As January 6 approached, the communication between lawmakers and the White House did not subside. The day after Christmas, Perry texted Meadows with a countdown.

“11 days to 1/6th and 25 days to the inauguration,” the text read. “we have to leave!” Perry urged Meadows to call an assistant attorney general, Jeffrey Clark, who supported Trump’s efforts to challenge the election results. Perry admits to introducing Clark to Trump.

Clark clashed with senior Justice Department officials over his plan to send a letter to Georgia and other battlefield states questioning the election results and urging their state legislatures to investigate. It all culminated in a dramatic White House meeting, in which Trump considered promoting Clarke to attorney general, only to be made clear by top Justice Department officials that he would resign.
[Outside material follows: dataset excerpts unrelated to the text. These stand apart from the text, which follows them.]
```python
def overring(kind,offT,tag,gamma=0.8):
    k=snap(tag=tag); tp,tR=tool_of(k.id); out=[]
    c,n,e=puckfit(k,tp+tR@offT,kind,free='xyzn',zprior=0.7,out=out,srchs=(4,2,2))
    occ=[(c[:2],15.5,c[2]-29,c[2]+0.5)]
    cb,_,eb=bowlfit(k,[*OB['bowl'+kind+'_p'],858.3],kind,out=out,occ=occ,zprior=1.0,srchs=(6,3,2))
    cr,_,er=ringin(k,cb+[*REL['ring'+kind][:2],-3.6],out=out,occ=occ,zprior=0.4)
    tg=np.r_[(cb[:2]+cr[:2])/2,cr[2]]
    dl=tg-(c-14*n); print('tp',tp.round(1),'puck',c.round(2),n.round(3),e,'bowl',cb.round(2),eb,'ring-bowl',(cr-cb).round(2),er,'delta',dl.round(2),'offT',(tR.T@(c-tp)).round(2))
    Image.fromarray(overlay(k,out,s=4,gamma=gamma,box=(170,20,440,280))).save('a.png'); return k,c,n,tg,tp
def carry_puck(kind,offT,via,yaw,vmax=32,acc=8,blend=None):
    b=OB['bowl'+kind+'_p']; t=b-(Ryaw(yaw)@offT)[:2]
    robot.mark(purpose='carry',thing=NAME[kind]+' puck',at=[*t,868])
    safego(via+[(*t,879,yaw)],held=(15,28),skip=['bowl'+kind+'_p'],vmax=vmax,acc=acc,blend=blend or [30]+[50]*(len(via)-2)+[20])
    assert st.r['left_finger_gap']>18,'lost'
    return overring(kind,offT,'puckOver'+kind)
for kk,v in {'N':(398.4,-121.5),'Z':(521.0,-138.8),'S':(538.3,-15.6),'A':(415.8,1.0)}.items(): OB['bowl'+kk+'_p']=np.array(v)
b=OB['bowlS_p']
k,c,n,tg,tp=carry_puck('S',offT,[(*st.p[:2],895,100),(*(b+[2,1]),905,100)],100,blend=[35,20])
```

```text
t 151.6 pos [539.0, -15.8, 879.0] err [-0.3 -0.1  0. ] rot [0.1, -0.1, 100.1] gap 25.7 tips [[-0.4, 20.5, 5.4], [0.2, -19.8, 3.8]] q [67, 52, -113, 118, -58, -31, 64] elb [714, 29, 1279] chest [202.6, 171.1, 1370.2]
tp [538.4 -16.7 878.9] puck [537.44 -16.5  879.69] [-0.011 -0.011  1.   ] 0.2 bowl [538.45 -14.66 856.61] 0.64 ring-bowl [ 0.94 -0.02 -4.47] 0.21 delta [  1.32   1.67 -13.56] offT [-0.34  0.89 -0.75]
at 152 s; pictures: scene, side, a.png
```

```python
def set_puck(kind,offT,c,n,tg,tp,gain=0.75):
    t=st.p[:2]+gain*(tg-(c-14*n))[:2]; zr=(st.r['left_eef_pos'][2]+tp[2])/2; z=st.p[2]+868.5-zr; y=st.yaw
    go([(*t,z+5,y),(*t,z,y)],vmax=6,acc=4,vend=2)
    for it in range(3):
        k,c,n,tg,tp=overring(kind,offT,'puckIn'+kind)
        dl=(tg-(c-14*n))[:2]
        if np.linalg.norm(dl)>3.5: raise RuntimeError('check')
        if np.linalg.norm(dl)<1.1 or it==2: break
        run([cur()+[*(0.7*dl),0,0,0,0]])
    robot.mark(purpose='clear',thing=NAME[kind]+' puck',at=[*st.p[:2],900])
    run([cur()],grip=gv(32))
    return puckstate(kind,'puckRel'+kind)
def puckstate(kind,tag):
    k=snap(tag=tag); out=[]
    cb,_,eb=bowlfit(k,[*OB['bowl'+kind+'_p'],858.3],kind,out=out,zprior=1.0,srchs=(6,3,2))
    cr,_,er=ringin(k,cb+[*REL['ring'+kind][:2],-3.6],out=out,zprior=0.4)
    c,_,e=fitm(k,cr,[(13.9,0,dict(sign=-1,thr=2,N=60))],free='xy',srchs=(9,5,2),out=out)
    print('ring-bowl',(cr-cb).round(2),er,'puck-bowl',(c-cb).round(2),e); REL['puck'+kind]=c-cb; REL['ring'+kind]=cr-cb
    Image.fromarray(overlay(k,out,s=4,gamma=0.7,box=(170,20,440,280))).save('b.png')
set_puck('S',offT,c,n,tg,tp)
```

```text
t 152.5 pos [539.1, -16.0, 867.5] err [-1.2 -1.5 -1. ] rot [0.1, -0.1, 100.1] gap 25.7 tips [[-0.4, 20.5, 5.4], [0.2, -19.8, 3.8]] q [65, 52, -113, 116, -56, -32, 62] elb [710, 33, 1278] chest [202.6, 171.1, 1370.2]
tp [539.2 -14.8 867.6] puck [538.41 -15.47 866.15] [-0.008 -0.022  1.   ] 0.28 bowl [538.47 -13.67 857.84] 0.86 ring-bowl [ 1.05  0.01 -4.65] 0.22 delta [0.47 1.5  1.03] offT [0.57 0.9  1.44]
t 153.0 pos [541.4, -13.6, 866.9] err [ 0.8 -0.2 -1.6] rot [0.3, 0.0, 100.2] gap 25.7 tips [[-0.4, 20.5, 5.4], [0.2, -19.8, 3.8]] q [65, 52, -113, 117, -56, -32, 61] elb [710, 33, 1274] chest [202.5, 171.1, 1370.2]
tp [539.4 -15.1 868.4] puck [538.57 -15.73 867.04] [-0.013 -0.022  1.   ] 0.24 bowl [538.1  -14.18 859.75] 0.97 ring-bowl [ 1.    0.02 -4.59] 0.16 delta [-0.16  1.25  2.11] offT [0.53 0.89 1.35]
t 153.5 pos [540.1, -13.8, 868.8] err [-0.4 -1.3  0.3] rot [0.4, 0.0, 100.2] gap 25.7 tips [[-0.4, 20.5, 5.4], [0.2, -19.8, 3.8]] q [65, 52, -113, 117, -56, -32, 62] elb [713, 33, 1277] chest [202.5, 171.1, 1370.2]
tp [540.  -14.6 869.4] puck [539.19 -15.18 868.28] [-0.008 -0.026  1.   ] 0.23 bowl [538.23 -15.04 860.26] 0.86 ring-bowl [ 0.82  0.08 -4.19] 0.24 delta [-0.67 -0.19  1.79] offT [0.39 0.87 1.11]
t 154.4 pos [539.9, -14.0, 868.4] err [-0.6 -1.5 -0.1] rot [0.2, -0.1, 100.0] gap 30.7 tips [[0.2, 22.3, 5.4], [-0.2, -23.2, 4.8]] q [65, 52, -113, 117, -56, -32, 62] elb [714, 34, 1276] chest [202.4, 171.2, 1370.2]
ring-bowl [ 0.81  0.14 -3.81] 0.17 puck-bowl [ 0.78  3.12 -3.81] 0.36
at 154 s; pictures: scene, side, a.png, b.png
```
The January 6 investigation is under pressure from lawmakers and the White House on the Justice Department in several areas of investigation. Jamie Ruskin, a Democratic member of the Maryland panel, has indicated there will be more revelations to come.

Ruskin tweeted last week, “As mobs smashed our windows, bloodied our police, and stormed the Capitol, Trump and his allies seek to destroy Biden’s majority in the Electoral College and overthrow our constitutional order.” plotted to throw.”

When the results of the panel’s investigation came out, Ruskin predicted, “America will see how the coups and rebellions converge.”